I think this falls under the realm of wanting Alfred to do too much. I don’t dispute the validity/usefulness of the idea, but I think it’d be better suited for another application.

 

Workflows can be very complex, and you can’t simply “launch them”, you need to know what to call for. This is easily circumventable, sure, but in that case, an application that can monitor for those changes can also be used to call Alfred (since it has AppleScript support).

 

Alfred doesn’t even save hotkeys from workflows, to avoid conflicts with other hotkeys set by users, so I really doubt this kind of system monitoring would even be considered. It could also be easily abused (there are a lot of people — likely the majority — even on the forums, that have no idea of how a workflow works internally — they “install” it and expect it to work when they launch it, not for it to always be in the background doing things). As an example, consider my PinAdd workflow (I won’t go into much technical detail of how it works, as it’s explained in the thread).
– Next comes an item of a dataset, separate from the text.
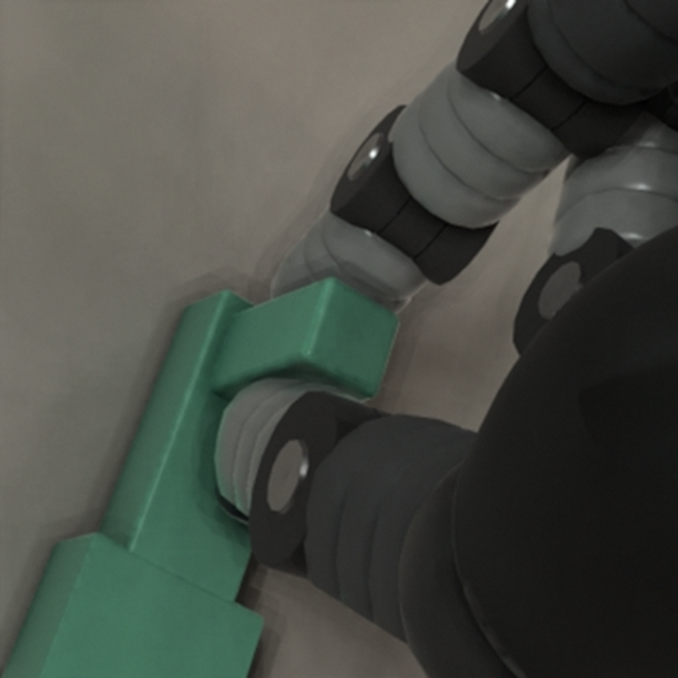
Due to limitations with the way Alfred works, it has a pi script filter that you’ll likely never see — it’s job is to simply get the title and url from your browser’s frontmost tab, so that when you finish typing pin, you can just input your arguments and be on your way. Now imagine that instead of having that setup (which is non-optimal, but it’s really the best way I found so far to go about it, and is an evolution of many different tries), I’d just have it acting up at regular intervals — now you’d have a process eating a (albeit very tiny) portion of your resources, constantly. Now multiply that for the number of workflows you have. Another example would be PinUnread, where hitting up the Pinboard API regularly for your unread bookmarks would make it faster every time you call it, but again, it’d be always eating up resources (including your network connection, in this case), for something you may only use sporadically, or maybe don’t even use anymore.

Of course we can argue that that is also the responsibility of the developer, but workflows are so easy to build that even non-developers do it (that’s the point), sometimes with very little help, and those users may not understand the ramifications of having workflows with such monitoring capabilities (nor do the users who install those).
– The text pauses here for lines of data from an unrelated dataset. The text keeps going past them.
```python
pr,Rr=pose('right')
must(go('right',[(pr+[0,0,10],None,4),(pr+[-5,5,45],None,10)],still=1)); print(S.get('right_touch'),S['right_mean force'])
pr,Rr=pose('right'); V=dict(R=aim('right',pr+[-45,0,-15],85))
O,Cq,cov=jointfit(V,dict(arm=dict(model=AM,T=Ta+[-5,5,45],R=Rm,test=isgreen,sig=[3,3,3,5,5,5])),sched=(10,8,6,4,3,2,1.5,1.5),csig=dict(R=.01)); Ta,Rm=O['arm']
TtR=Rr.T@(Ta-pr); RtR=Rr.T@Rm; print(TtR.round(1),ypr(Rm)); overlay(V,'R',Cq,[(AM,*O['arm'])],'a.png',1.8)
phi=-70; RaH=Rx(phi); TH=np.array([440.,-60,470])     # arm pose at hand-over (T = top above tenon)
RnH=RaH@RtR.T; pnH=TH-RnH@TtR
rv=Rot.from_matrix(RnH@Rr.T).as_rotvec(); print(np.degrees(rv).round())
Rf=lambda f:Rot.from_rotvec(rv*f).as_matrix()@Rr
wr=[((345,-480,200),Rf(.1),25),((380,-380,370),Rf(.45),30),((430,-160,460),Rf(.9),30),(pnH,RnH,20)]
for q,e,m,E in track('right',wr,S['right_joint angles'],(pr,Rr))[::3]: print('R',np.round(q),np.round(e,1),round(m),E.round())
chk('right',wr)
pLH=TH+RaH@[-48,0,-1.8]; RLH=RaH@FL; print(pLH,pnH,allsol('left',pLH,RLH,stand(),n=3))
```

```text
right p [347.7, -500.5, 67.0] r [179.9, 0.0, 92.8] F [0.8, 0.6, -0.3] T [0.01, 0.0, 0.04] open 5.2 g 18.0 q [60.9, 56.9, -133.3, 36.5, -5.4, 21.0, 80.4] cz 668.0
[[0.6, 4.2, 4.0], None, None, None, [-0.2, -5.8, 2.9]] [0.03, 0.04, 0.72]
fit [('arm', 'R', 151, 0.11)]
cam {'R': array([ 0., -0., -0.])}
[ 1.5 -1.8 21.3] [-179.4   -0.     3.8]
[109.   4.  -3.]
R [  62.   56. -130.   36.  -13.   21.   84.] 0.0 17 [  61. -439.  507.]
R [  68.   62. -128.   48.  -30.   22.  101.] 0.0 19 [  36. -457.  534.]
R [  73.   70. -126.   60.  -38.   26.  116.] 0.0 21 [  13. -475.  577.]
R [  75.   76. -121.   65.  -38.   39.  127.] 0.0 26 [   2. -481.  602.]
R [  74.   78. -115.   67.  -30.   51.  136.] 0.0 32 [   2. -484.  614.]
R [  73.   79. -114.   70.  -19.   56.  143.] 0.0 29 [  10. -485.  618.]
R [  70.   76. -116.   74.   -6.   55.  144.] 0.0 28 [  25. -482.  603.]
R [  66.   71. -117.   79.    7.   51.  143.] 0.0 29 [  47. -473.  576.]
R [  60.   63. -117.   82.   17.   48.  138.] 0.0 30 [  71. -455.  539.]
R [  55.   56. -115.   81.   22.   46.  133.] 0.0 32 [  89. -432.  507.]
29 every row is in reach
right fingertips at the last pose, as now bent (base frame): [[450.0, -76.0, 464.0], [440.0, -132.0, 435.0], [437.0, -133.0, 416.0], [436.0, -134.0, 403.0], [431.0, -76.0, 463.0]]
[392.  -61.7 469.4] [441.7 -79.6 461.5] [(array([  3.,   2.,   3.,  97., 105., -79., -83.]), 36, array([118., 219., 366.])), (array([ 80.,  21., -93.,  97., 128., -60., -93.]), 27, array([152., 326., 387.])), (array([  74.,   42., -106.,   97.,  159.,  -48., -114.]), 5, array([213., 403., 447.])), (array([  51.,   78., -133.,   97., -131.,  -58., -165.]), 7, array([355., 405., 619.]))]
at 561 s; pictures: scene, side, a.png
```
Alfred presents itself as a launcher, one that you have to take the action (and responsibility) of explicitly calling. Even a workflow like EggTimer, that setups launchd daemon events, works within that rule. Alfred does one thing well (with lots of smaller actions that support and complement the big one), and it should strive not to deviate from, but to be better at it.

Edited by Vítor
Posted

It would be awesome if Alfred could keep an eye on system goings-on and launch workflows based on these events. Example triggers:

  • Wake from sleep
  • Wifi/Bluetooth state change
  • Disk space changes
  • CPU goes over set threshold (e.g. 90% for 10 sec or longer)
  • Battery goes below set percentage
  • Time & date triggers (e.g. 4:00pm, every 2 hours, or on the 3rd Saturday of the current month)

These events are similar to the ones used by Launch Daemons.

 

These kind of triggers would allow Alfred to automatically accomplish tasks based on my criteria; right now I have to call Alfred manually before he can help me.

 

Cheers :)

 

Keyboard Maestro will help with several of these triggers. And you could use Keyboard Maestro to run a script that would perform actions with Alfred. Just a thought.

  • 7 months later...
Posted

time/date triggers are cronjobs, just download cronnix.app for that.

but an event listener (except for time events) would be cool

i am not sure, but i dont think, that the battery percentage is an event, the battery changes every second, its like an interval check (by alfred) and i wouldnt like that.